A zombie apocalypse is one thing. A volcanic eruption is quite another, for, as the journalist who does a framing voice-over narration for Brooks’ latest puts it, when Mount Rainier popped its cork, “it was the psychological aspect, the hyperbole-fueled hysteria that had ended up killing the most people.” Maybe, but the sasquatches whom the volcano displaced contributed to the statistics, too, if only out of self-defense. Brooks places the epicenter of the Bigfoot war in a high-tech hideaway populated by the kind of people you might find in a Jurassic Park franchise: the schmo who doesn’t know how to do much of anything but tries anyway, the well-intentioned bleeding heart, the know-it-all intellectual who turns out to know the wrong things, the immigrant with a tough backstory and an instinct for survival.
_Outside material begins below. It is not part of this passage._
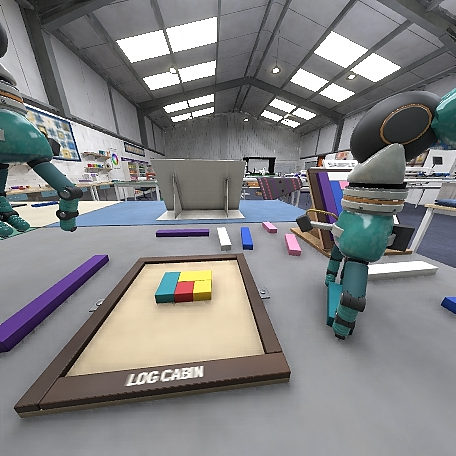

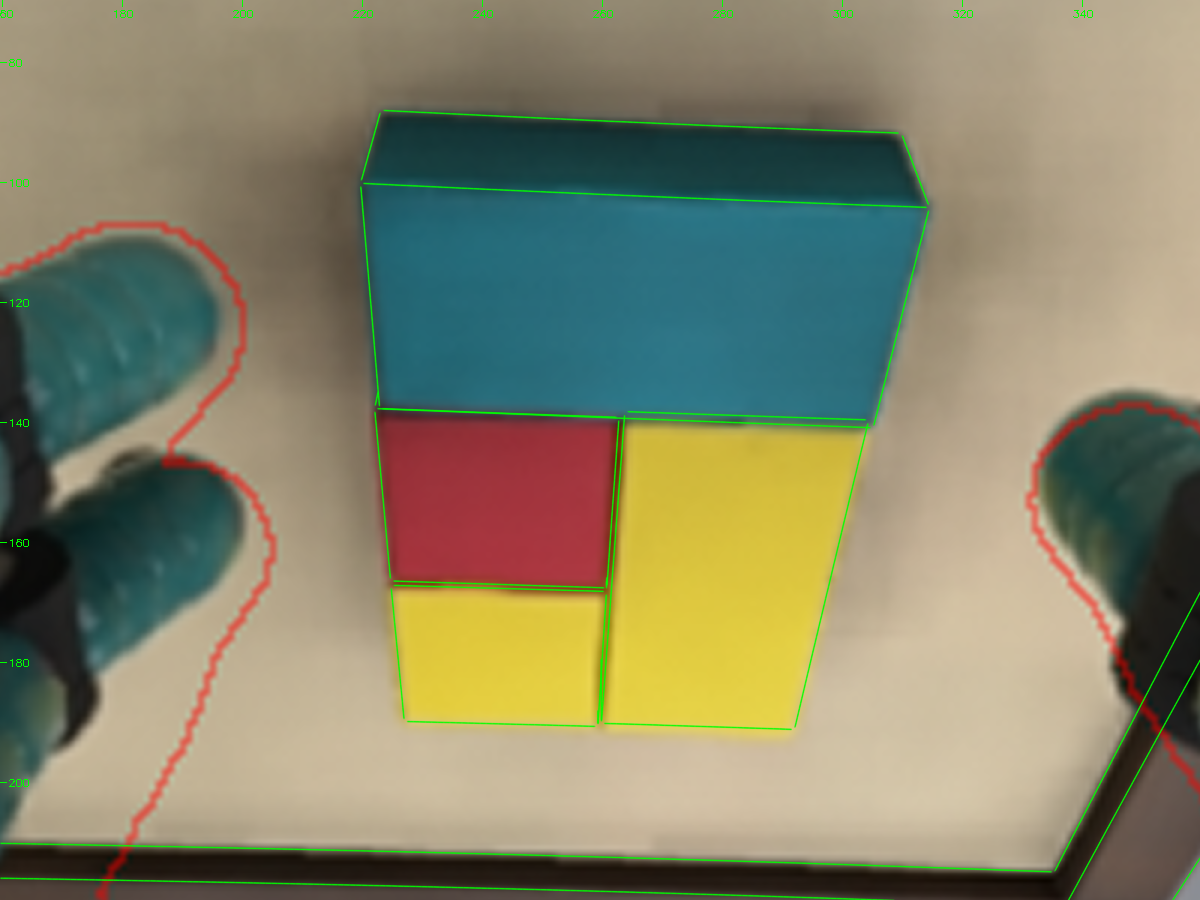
Indeed, the novel does double duty as a survival manual, packed full of good advice—for instance, try not to get wounded, for “injury turns you from a giver to a taker. Taking up our resources, our time to care for you.” Brooks presents a case for making room for Bigfoot in the world while peppering his narrative with timely social criticism about bad behavior on the human side of the conflict: The explosion of Rainier might have been better forecast had the president not slashed the budget of the U.S. Geological Survey, leading to “immediate suspension of the National Volcano Early Warning System,” and there’s always someone around looking to monetize the natural disaster and the sasquatch-y onslaught that follows. Brooks is a pro at building suspense even if it plays out in some rather spectacularly yucky episodes, one involving a short spear that takes its name from “the sucking sound of pulling it out of the dead man’s heart and lungs.” Grossness aside, it puts you right there on the scene.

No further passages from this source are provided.